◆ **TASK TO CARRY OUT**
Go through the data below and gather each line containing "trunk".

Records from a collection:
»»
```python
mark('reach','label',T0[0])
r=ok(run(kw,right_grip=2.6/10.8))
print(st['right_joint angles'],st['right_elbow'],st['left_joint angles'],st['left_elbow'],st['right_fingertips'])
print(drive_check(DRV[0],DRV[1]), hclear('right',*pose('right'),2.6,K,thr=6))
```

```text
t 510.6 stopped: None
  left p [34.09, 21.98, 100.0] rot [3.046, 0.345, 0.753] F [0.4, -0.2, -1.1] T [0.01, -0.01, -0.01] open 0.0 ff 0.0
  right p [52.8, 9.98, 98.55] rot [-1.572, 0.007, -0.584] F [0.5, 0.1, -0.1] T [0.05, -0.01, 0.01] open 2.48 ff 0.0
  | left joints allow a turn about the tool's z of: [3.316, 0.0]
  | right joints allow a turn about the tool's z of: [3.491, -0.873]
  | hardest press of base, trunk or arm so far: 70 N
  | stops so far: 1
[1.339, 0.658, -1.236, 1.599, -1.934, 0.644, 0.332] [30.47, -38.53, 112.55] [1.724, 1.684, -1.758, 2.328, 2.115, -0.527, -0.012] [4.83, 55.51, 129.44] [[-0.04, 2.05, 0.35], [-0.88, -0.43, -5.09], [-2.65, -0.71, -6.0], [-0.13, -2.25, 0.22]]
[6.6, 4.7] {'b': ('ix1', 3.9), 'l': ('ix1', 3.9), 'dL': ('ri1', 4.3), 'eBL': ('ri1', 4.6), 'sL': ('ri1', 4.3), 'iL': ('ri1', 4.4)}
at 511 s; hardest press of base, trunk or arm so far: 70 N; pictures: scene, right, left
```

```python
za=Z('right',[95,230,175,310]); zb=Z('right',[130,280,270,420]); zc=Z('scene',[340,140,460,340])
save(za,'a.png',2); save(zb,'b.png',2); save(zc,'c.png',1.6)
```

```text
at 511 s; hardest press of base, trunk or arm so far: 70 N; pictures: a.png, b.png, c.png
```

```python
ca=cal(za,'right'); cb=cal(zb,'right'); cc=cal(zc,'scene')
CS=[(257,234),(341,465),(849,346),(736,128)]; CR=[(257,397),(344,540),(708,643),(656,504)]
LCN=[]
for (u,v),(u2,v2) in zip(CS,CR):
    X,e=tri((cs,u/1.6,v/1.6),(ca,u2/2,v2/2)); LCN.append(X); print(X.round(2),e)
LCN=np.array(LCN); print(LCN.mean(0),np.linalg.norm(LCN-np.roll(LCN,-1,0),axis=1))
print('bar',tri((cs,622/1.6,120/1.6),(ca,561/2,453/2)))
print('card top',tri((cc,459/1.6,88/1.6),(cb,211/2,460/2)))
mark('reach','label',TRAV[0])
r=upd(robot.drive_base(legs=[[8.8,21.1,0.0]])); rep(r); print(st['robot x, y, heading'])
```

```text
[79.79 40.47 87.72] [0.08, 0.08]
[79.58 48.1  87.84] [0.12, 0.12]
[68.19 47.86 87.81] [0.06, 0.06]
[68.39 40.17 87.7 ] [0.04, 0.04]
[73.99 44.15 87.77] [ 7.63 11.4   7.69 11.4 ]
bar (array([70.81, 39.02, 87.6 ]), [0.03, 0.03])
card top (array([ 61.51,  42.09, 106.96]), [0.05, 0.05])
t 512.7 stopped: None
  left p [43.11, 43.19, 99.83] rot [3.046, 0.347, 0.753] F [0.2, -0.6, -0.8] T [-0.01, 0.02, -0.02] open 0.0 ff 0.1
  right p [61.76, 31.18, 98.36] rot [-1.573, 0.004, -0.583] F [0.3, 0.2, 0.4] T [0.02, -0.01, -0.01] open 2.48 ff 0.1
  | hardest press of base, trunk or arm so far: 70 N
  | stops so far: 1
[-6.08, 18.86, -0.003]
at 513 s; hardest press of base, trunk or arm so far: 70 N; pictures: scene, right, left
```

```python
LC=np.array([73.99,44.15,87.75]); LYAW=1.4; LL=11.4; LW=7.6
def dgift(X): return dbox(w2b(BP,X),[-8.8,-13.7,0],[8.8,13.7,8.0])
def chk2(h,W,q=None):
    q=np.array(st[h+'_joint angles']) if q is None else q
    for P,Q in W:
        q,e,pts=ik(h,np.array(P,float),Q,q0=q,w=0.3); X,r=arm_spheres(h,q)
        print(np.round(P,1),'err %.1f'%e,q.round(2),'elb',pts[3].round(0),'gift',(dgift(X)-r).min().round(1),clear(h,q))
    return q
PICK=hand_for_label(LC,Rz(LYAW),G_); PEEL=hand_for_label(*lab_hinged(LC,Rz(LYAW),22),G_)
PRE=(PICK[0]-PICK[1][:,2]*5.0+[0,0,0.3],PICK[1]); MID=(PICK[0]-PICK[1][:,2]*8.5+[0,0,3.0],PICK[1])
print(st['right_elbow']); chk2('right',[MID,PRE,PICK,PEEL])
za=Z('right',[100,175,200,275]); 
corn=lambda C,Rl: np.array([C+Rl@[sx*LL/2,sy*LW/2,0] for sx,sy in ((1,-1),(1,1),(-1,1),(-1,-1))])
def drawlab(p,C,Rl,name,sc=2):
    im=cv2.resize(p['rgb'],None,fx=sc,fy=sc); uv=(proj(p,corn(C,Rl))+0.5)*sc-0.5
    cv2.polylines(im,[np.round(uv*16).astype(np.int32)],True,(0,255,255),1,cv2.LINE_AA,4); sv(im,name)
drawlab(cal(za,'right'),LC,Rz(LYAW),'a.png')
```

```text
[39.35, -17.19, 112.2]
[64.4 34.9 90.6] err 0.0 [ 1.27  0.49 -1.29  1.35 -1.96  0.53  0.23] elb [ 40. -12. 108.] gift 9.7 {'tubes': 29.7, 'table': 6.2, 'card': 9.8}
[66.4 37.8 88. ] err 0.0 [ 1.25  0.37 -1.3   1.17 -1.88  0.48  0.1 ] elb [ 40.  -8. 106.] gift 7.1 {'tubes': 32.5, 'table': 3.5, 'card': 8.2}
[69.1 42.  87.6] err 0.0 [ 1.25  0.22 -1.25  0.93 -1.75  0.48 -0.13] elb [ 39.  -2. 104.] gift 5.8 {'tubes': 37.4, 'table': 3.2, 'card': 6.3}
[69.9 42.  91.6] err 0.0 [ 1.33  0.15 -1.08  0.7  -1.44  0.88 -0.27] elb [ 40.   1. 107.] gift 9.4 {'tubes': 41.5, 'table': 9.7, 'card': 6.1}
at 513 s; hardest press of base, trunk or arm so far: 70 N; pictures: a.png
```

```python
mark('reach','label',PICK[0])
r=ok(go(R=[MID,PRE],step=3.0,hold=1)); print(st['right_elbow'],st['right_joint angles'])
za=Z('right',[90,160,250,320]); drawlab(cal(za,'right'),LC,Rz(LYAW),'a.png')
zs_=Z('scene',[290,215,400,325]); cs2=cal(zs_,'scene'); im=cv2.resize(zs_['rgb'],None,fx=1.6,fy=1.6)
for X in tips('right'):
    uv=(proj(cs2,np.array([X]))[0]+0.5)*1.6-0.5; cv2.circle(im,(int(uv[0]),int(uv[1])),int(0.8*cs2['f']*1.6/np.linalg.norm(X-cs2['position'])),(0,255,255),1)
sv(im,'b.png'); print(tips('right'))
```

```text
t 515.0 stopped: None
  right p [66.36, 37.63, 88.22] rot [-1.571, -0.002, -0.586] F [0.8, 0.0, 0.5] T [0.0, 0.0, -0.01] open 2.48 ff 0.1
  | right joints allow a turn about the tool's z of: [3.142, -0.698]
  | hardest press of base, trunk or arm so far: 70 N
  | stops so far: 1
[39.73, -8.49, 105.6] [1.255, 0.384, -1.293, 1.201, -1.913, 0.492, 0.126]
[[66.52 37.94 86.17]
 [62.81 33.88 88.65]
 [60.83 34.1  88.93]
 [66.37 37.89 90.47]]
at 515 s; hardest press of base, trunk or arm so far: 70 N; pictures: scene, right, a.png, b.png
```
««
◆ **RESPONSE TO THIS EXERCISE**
  | hardest press of base, trunk or arm so far: 70 N
at 511 s; hardest press of base, trunk or arm so far: 70 N; pictures: scene, right, left
at 511 s; hardest press of base, trunk or arm so far: 70 N; pictures: a.png, b.png, c.png
  | hardest press of base, trunk or arm so far: 70 N
at 513 s; hardest press of base, trunk or arm so far: 70 N; pictures: scene, right, left
at 513 s; hardest press of base, trunk or arm so far: 70 N; pictures: a.png
  | hardest press of base, trunk or arm so far: 70 N
at 515 s; hardest press of base, trunk or arm so far: 70 N; pictures: scene, right, a.png, b.png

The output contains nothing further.